Ils s'approchèrent de la cabane et essayèrent de voir à l'intérieur ; mais l'obscurité régnait dans la petite pièce. Soudain une minuscule clarté brilla près du plancher.
« Thomas frotte une allumette, chuchota François. Et le voici qui sort la tête de sa cachette ; il a l'air affolé. Tapons à la vitre et demandons-lui s'il n'a besoin de rien. »
Il joignit le geste à la parole, mais se repentit aussitôt de son initiative, car le vieillard poussa un cri de frayeur et se réfugia de nouveau sous son lit ; l'allumette s'éteignit.
« Il vient me prendre, gémit-il, il vient me prendre, et moi qui ai enlevé ma jambe de bois !»
« Nous lui faisons peur, dit Michel ; venez, laissons-le. Il aura une attaque si nous l'appelons. Il croit que le train fantôme vient le chercher. »
Ils errèrent un moment dans la gare sans rien repérer d'intéressant dans l'obscurité. Le silence était complet ; le train fantôme ne paraîtrait sans doute plus de la nuit.
« Retournons au camp, dit François. Mon Dieu ! quelle aventure palpitante. Mes cheveux se sont dressés sur ma tête quand le train est sorti du tunnel. D'où diable venait-il et quelle est l'explication de ce mystère ? »
Ils renoncèrent à résoudre l'énigme et reprirent le chemin du camp ; ils montèrent sur le plateau au milieu des bruyères en s'aidant des pieds et des mains, plus surexcités encore que fatigués.
« Faut-il dire aux filles que nous avons vu le train ? demanda Michel.
— Bien sûr que non, répliqua François. Annie aurait une peur bleue et Claude serait furieuse si elle savait que nous sommes sortis sans elle ; attendons d'en savoir plus long avant de parler aux petites ou à M. Clément.
— Ça va, convint Michel ; tu tiendras ta langue aussi, n'est-ce pas, Jacquot ?
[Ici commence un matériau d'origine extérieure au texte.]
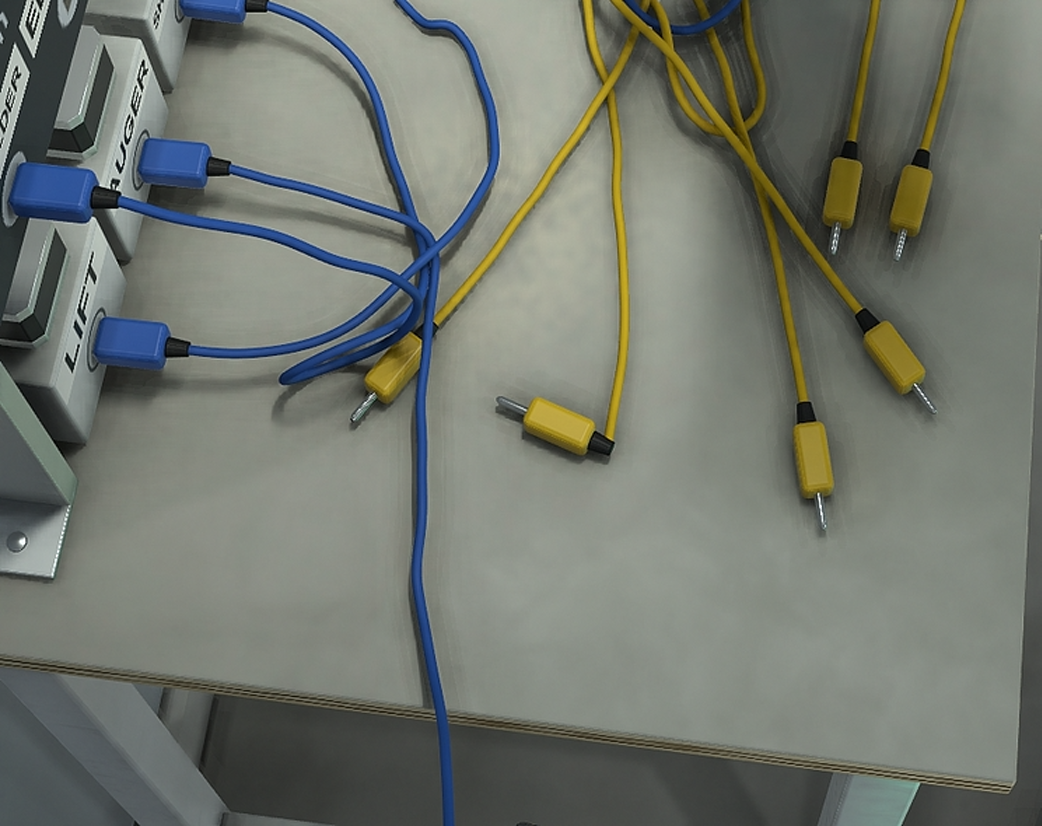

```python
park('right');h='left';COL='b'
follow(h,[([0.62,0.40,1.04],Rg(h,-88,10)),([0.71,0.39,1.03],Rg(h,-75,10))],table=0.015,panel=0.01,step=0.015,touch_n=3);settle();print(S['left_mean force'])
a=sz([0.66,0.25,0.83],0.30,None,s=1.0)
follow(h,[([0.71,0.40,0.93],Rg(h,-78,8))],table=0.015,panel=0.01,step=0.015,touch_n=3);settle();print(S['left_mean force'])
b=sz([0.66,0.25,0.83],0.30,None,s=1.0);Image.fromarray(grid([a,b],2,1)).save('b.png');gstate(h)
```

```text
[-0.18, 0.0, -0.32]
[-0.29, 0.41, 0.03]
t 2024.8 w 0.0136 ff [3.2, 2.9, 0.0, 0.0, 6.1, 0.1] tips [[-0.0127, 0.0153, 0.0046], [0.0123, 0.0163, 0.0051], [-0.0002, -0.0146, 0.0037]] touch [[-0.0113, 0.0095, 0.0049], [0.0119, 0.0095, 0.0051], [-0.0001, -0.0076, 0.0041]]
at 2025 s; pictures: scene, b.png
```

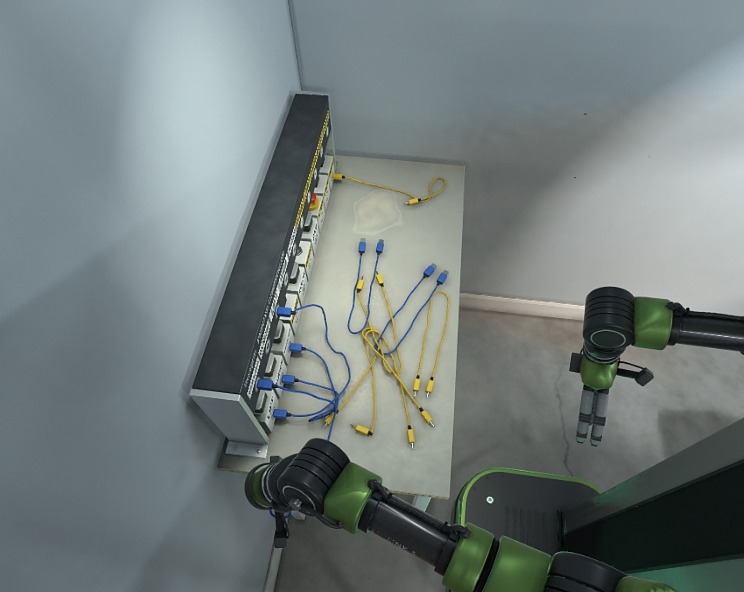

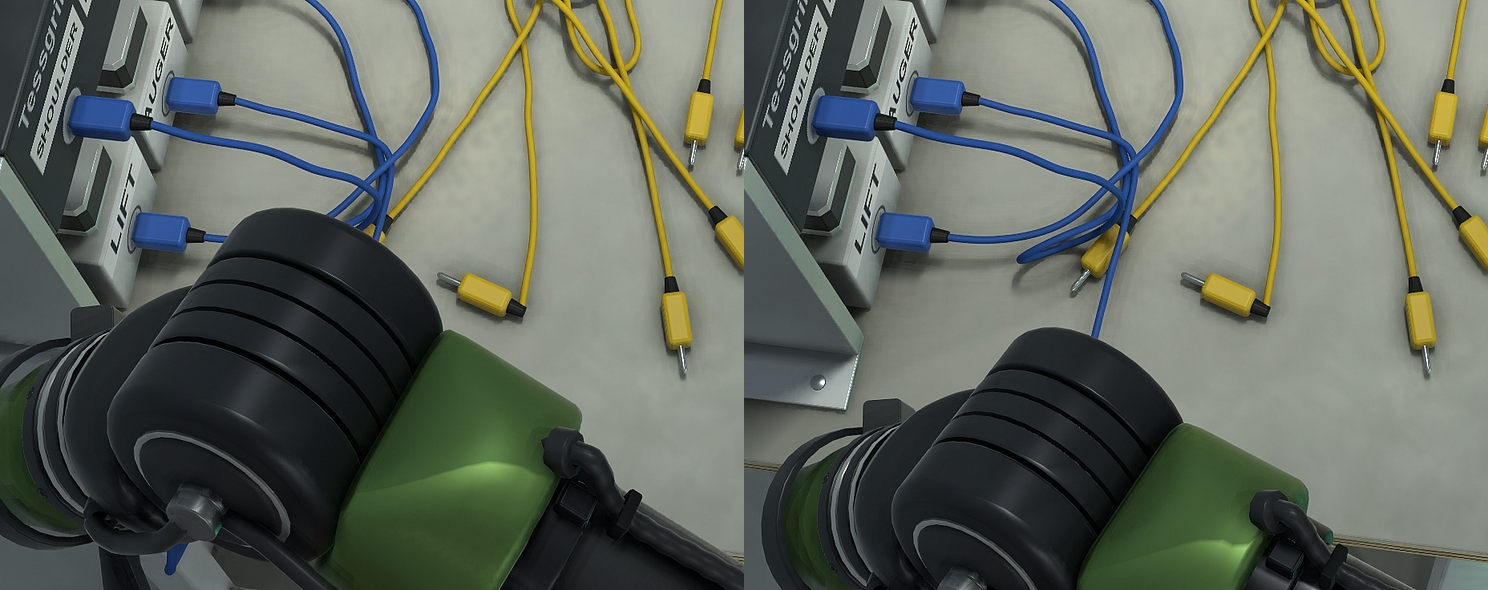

— Bien sûr, promit Jacquot d'un ton de dédain. Comme si j'allais raconter à mon beau-père notre sortie de ce soir. Il serait furieux s'il savait que, malgré ses avertissements, nous sommes descendus là-bas pour voir le train fantôme. »
Soudain il sentit contre sa jambe un contact chaud et humide et poussa un cri.
« Qu'est-ce que c'est que ça ? »
C'était Dagobert qui était venu à la rencontre des trois garçons ; il leur donna à chacun un coup de langue accompagné de petits jappements.
— Il dit : « Pourquoi ne m'avez-vous pas emmené avec vous ? » traduisit Michel. Je regrette, mon vieux, mais c'était impossible. Claude nous aurait arraché les yeux si nous t'avions emmené en la laissant au camp. Quel effet t'aurait fait le train fantôme, Dagobert ? Je crois que tu aurais eu la frousse et que tu te serais caché dans un terrier de lapin. »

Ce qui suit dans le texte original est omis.